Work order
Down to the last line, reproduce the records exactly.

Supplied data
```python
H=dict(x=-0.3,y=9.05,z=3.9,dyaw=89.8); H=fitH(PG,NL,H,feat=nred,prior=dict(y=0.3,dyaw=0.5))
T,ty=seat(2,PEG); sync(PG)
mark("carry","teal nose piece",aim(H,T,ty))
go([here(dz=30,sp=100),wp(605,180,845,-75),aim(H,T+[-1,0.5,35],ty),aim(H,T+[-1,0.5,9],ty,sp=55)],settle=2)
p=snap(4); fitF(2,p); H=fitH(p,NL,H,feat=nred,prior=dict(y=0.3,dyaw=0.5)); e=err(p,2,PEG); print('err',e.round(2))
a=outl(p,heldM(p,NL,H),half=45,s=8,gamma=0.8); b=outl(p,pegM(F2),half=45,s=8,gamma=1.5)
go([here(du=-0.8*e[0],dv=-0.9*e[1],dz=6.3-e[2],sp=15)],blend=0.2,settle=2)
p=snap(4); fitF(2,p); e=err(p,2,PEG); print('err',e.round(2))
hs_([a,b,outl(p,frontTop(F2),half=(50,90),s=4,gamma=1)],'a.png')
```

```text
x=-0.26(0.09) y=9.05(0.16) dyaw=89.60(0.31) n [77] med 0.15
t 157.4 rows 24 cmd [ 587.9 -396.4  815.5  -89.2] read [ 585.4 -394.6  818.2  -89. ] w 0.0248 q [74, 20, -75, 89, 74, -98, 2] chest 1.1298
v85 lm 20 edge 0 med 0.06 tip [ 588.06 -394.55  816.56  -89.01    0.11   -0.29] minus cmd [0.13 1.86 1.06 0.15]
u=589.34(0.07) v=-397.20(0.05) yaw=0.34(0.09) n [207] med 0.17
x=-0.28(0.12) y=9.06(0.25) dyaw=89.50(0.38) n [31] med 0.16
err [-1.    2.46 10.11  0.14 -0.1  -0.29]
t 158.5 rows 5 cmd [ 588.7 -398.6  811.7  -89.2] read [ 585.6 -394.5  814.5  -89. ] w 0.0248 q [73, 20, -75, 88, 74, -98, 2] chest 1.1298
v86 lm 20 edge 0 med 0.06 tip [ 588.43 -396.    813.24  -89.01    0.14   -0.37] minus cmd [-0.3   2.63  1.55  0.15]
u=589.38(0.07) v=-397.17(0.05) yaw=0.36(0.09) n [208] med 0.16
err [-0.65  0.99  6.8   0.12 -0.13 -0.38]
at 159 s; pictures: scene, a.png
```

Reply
```python
H=dict(x=-0.3,y=9.05,z=3.9,dyaw=89.8); H=fitH(PG,NL,H,feat=nred,prior=dict(y=0.3,dyaw=0.5))
T,ty=seat(2,PEG); sync(PG)
mark("carry","teal nose piece",aim(H,T,ty))
go([here(dz=30,sp=100),wp(605,180,845,-75),aim(H,T+[-1,0.5,35],ty),aim(H,T+[-1,0.5,9],ty,sp=55)],settle=2)
p=snap(4); fitF(2,p); H=fitH(p,NL,H,feat=nred,prior=dict(y=0.3,dyaw=0.5)); e=err(p,2,PEG); print('err',e.round(2))
a=outl(p,heldM(p,NL,H),half=45,s=8,gamma=0.8); b=outl(p,pegM(F2),half=45,s=8,gamma=1.5)
go([here(du=-0.8*e[0],dv=-0.9*e[1],dz=6.3-e[2],sp=15)],blend=0.2,settle=2)
p=snap(4); fitF(2,p); e=err(p,2,PEG); print('err',e.round(2))
hs_([a,b,outl(p,frontTop(F2),half=(50,90),s=4,gamma=1)],'a.png')
```

```text
x=-0.26(0.09) y=9.05(0.16) dyaw=89.60(0.31) n [77] med 0.15
t 157.4 rows 24 cmd [ 587.9 -396.4  815.5  -89.2] read [ 585.4 -394.6  818.2  -89. ] w 0.0248 q [74, 20, -75, 89, 74, -98, 2] chest 1.1298
v85 lm 20 edge 0 med 0.06 tip [ 588.06 -394.55  816.56  -89.01    0.11   -0.29] minus cmd [0.13 1.86 1.06 0.15]
u=589.34(0.07) v=-397.20(0.05) yaw=0.34(0.09) n [207] med 0.17
x=-0.28(0.12) y=9.06(0.25) dyaw=89.50(0.38) n [31] med 0.16
err [-1.    2.46 10.11  0.14 -0.1  -0.29]
t 158.5 rows 5 cmd [ 588.7 -398.6  811.7  -89.2] read [ 585.6 -394.5  814.5  -89. ] w 0.0248 q [73, 20, -75, 88, 74, -98, 2] chest 1.1298
v86 lm 20 edge 0 med 0.06 tip [ 588.43 -396.    813.24  -89.01    0.14   -0.37] minus cmd [-0.3   2.63  1.55  0.15]
u=589.38(0.07) v=-397.17(0.05) yaw=0.36(0.09) n [208] med 0.16
err [-0.65  0.99  6.8   0.12 -0.13 -0.38]
at 159 s; pictures: scene, a.png
```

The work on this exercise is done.